Thursday, February 08, 2007

craziness abounds

before i say anything else, i just want to go on the record and say that i am sad about the untimely death of anna nicole smith. she was a total mess and clearly had substance abuse, if not mental (retardation) problems, and she had a tabloid-perfect life (who's the babydaddy, why'd her son die, what's with the lawyer/faux husband/leech, did she really sleep with that ancient gajillionaire, how'd she lose 3000 pounds in a month, why can't i turn away from this repulsive spectacle), but no one should die in a hotel room at the age of 39, especially when she has a five-month old.

that being said, i fear that i am no longer going to win the dead pool, as i neglected to have her on my list. i didn't see it coming, though i probably should have, but anna nicole seemed like the kind of random indestructible booze-and-pills hound who would be around for ages. kinda like liza minelli.

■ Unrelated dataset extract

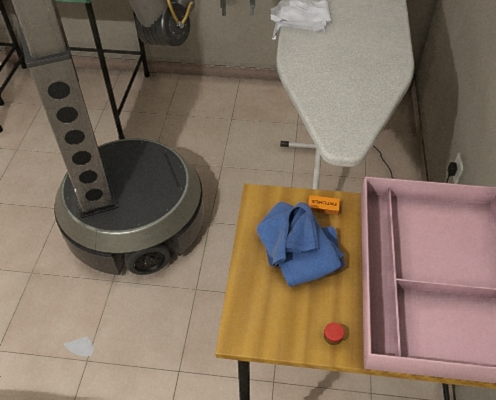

before all news outets were obsessing about anna nicole, they were freaking out about the lady astronaut who was obsessed with a gentleman astronaut who i guess was dating a different astronautess, so she drove to an airport to "talk to her," meaning probably kill her . . . i'm not entirely sure, but i do know for a fact that she was wearing a diaper as she drove the 900 miles to find her rival, because this is what all news outlets have been loudly adding to every piece of coverage. also, she wasn't dating and/or fucking the guy, she was just obsessed with him. the only reason anyone cares is because they're astronauts, who are pretty much revered as the smartest and sanest heroes employed by the federal government. otherwise, whatevs, this story belongs on a current affair. it is pretty funny, though - i got an email with the subject line "houston, she has a problem." i wonder if this case will help the new pg-rated billy bob thornton movie, the astronaut farmer, which is apparently about a farmer . . . astronaut. that's probably the worst movie title i've heard in a while.

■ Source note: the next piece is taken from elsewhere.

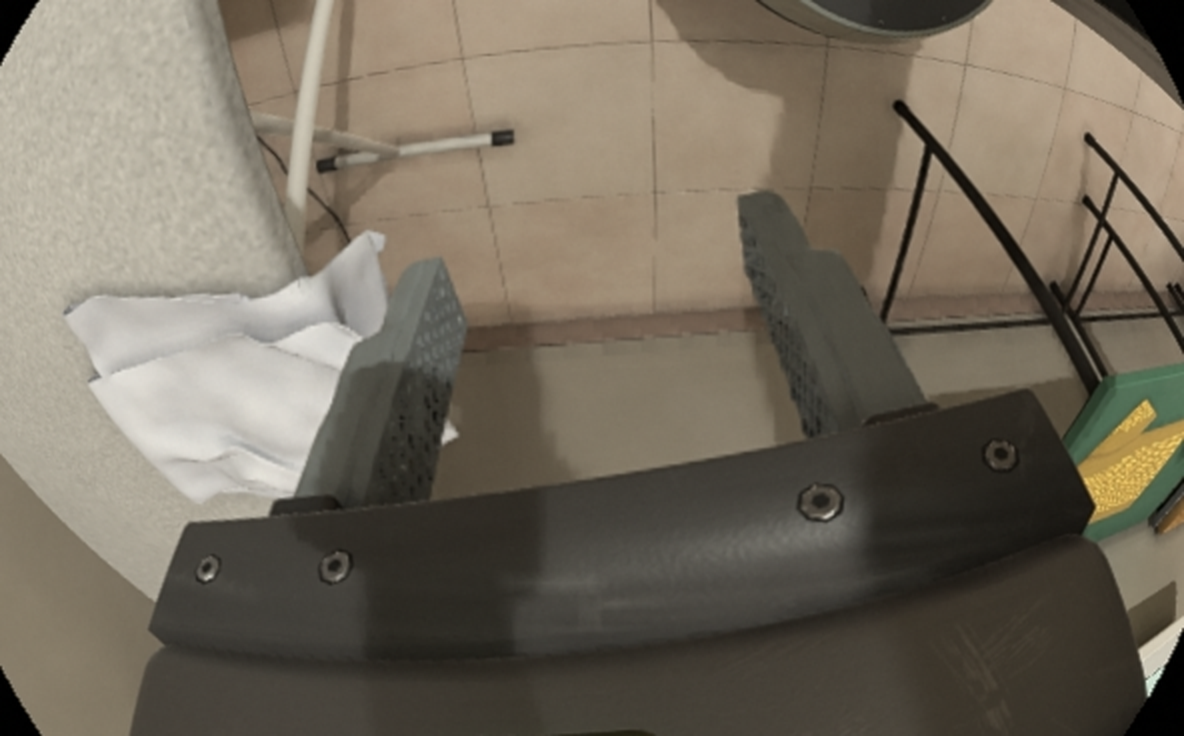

there have been seven confirmed victims of violent illness from attendees at the super bowl party i went to sunday night. it was a great time, other than the whole bears sucking part, with lots of good food and beer and friends. i don't know if it was something we ate or if it was a general collection of breathing in one another's various viruses and sickness, but DAMN did i get sick tuesday afternoon, and i spent all day yesterday in various stages of being dazed, crazed and pukey. i decided that i was never going to eat food or feel like a normal human being again. i was so out of it i spent 20 minutes scouring my stove because i was sick of lolling about in bed. pos was really sick, too, except that he got ill and then got better about 10 hours ahead of my schedule, so he brought me soup and saltines and gatorade and fruit last night (when is the deadline for the 2007 Best Boyfriend Evah competition?), and when i opened the door he said, "holy shit, you are WHITE."

but i feel like a fucking champ today. being super gross sick is pretty life-affirming the first day you feel better. i'm still boycotting real food, though.

so anyway, here's some cyberweb goodness for you:

i . . . don't . . . quite . . . understand . . . this . . . but i like it.

these are fuckin rad!

you think you've got problems?

i heart this man. sorry about adding you to my dead pool, kurt, but i like to think that you would be mildly amused.

ecf sent this to me with the subject line "new saturday night strategy." hahahahaha.

local newscasts: well, you have to fill an entire half-hour five days a week somehow. thanks jmk.

i totally forgot about this until jmk sent it to me. i just want bangbangbang. so dubm. so awes.

1 comment:

sb said...

my two favorite parts of that local newscast are a) the sketch (did they have to say it was an amateur?) and b) the quote "could be a crackhead got hold of the wrong stuff".